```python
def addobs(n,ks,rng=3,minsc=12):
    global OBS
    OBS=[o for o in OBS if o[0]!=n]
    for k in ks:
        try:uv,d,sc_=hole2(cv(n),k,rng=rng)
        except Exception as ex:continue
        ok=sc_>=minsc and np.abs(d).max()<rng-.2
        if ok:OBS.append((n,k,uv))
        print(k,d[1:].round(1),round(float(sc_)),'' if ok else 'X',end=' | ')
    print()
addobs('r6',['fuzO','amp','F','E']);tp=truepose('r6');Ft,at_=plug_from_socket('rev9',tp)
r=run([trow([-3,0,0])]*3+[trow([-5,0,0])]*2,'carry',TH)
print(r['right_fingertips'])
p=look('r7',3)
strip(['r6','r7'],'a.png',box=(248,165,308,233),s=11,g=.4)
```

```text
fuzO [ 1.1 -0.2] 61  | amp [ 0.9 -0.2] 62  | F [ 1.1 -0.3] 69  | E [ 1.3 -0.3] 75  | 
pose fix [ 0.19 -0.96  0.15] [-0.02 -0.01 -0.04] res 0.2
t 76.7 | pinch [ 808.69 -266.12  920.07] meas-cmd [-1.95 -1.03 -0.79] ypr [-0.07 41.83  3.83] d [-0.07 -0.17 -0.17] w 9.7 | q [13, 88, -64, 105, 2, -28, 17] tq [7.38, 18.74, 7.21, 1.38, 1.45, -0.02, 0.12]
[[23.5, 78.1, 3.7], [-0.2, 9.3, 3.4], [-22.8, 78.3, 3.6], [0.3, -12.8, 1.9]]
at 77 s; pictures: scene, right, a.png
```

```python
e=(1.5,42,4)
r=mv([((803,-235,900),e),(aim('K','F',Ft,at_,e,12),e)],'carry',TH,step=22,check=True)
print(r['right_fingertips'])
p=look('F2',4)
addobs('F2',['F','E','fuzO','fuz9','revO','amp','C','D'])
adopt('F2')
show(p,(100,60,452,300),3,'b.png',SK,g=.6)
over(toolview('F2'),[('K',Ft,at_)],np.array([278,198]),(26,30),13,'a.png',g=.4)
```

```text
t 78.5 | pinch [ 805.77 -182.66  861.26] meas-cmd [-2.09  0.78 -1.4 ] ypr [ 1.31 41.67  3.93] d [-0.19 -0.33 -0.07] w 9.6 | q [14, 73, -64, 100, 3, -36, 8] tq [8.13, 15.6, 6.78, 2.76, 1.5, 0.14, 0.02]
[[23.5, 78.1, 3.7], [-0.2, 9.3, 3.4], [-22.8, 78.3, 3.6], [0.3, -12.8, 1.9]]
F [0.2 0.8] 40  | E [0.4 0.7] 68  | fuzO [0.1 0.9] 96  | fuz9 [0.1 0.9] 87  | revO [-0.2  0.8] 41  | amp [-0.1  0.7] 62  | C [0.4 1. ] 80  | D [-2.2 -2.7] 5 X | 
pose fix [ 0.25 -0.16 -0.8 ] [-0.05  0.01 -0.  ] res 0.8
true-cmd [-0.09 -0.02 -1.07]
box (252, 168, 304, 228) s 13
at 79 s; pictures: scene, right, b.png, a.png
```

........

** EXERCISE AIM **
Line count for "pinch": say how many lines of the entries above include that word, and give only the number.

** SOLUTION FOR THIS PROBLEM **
2